WASHINGTON -- A data broker shared billions of "highly sensitive" phone-location records with the government in Washington, D.C., last year that revealed how people moved about the city, public records show.
The sharing of the raw phone location data was pitched as uniquely valuable for tracking the covid pandemic, the records show. But provision of the records for six months to the Department of Health also shows the potential for abuse of such data, which is generally collected without consumers' knowledge and then sold to public and private buyers.
The company, Veraset, provided the data as part of a free trial, according to internal emails obtained via a Freedom of Information Act request by the Electronic Frontier Foundation, a digital-rights group. D.C. officials reviewed the data but ultimately declined to renew the partnership after the trial ended.
The emails show that the shared data was authorized for covid-tracking purposes only and did not include people's names and personal details. Foundation researchers said they found no evidence that the data was misused.
But foundation technologist Bennett Cyphers said the emails showed how data brokers tried to "covid-wash" their controversial work during the health crisis and forge new relationships with government authorities. He also questioned how anonymous the data truly is.
"A lot of these data brokers' existence depends on people not knowing too much about them because they're universally unpopular," Cyphers said. "Veraset refuses to reveal even how they get their data or which apps they purchase it from. And I think that's because if anyone realized the app you're using ... also opts you into having your location data sold on the open market, people would be angry and creeped out."
He noted that Veraset's location data includes sequences of code, known as "advertising identifiers," that can be used to pinpoint individual phones.
Researchers have also shown that such data can be easily "de-anonymized" and linked to a specific person. Apple and Google announced changes earlier this year that would allow people to block their ID numbers from being used for tracking.
Veraset and other data brokers have worked to improve their public image and squash privacy concerns by sharing their records with public health agencies, researchers and news organizations, claiming the data could provide an indispensable way to monitor potentially risky crowd movements and public gatherings. The Washington Post, the New York Times and other news organizations also have made use of the data in reporting on potential health risks.
Data brokers pay software developers to include snippets of code in their apps that then sent a user's location data back to the company. Some companies have folded their code into games and weather apps, but Veraset does not say which apps it works with.
Critics have questioned whether users are aware that their data is being shared in such a way. The company is a spinoff of the location-data firm SafeGraph, which Google banned earlier this year as part of an effort to restrict covert location tracking.
Officials with Veraset and SafeGraph did not respond to requests for comment.
Sam Quinney, director of The Lab DC, a science and technology team in the government, said in a statement that District of Columbia officials reviewed the data to determine if it could help with the local covid response but "did not find suitable insights for our use cases" and declined to renew their access. The data, he said, was never shared with anyone other than authorized officials and is scheduled for deletion at the end of the year.
SafeGraph said last year that it had shared data with the Centers for Disease Control and Prevention, and state and city officials across the U.S., and its website says the company strives to "be the source of truth about the physical world."
The CDC used SafeGraph data as part of a one-year trial starting in the first weeks of the pandemic and, in April, awarded a contract to the company for another year of "social mobility" data, a spokeswoman told The Washington Post.
The data is used in the CDC's publicly viewable pandemic "Data Tracker" to estimate what percentage of the population is staying home. The CDC has also published at least two scientific reports using SafeGraph data covering how stay-at-home orders and the timing of public-policy changes altered population movement and "community mobility."
Some public health groups and news organizations have argued that the data can offer important insights and should be handled carefully so as to limit risks to people's privacy.

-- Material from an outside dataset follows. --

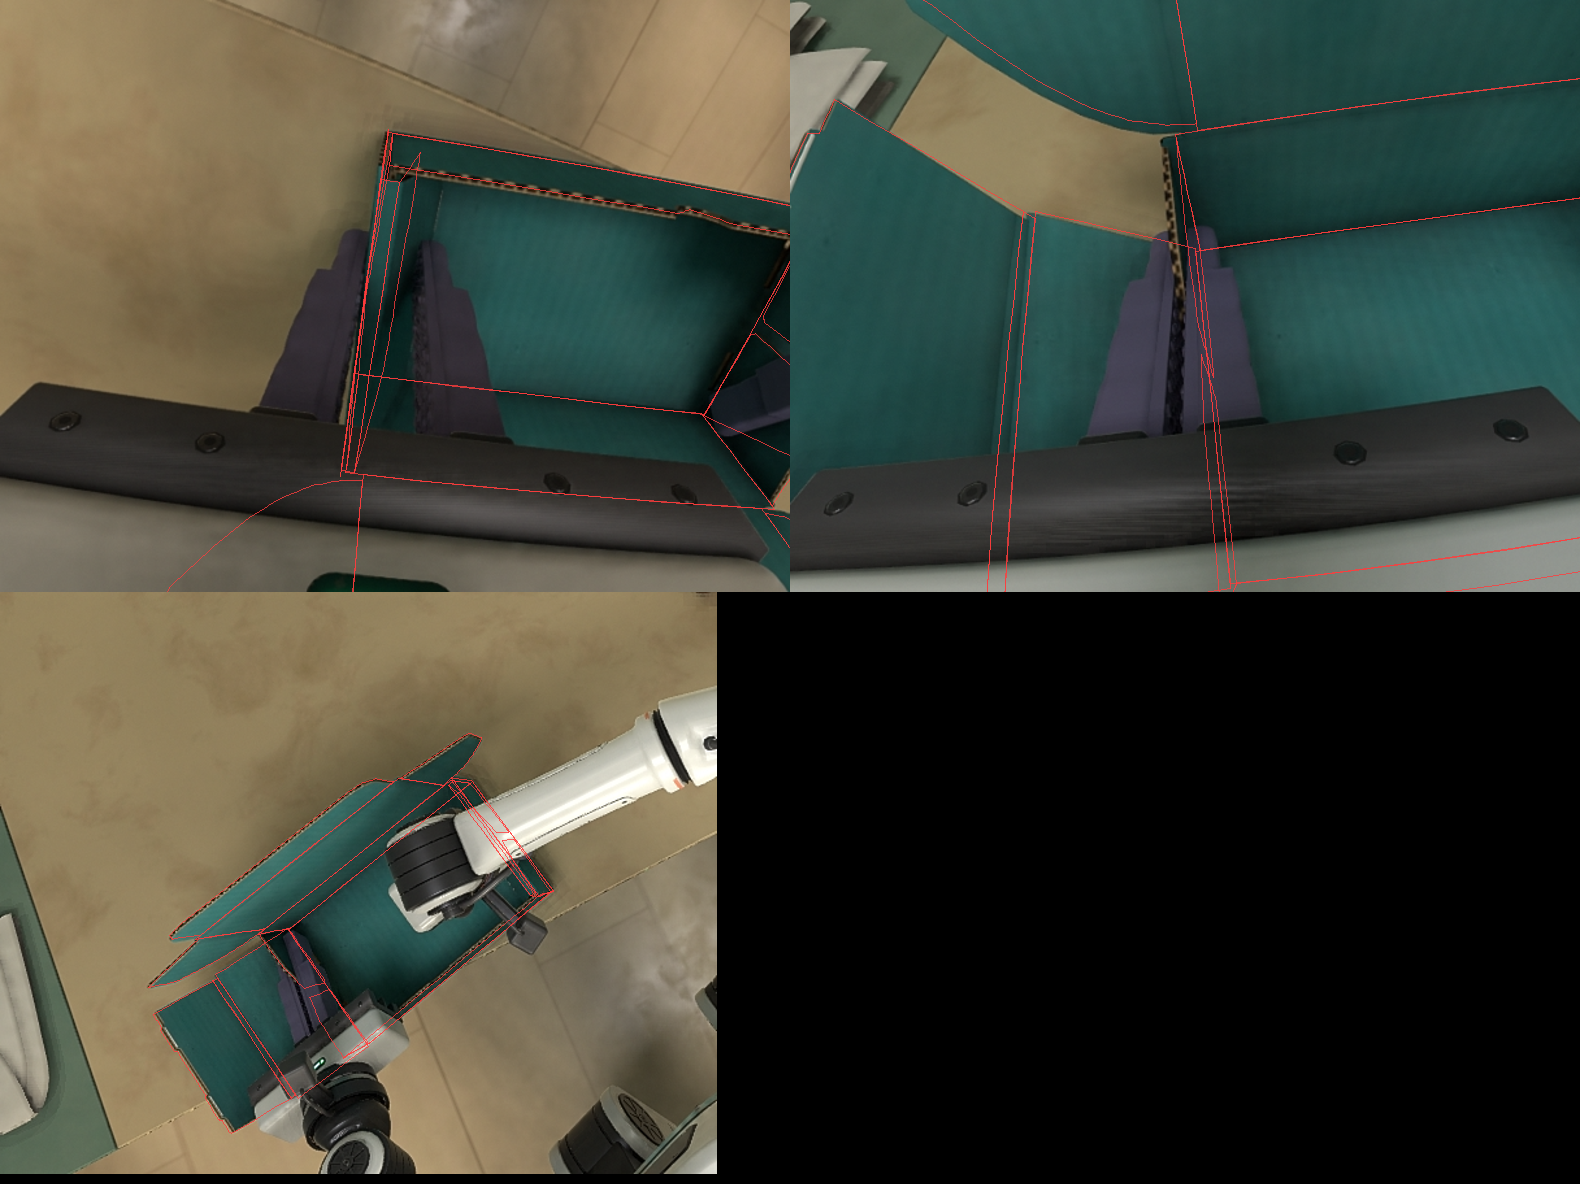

Veraset required D.C. officials to sign a "data access agreement" prohibiting the use of the data for non-research purposes and allowing the company to "choose to remain anonymous as the source of the Data at Company's sole discretion."
That agreement, Cypher said, could help Veraset ensure its work is cast in a positive light. The city's refusal to pay for the data, he added, suggested that raw location data may be less useful for public health than the company has claimed.
A D.C. government official said in the emails that the records included more than 12 billion data points. One phone can produce many data points because its movements are tracked over time.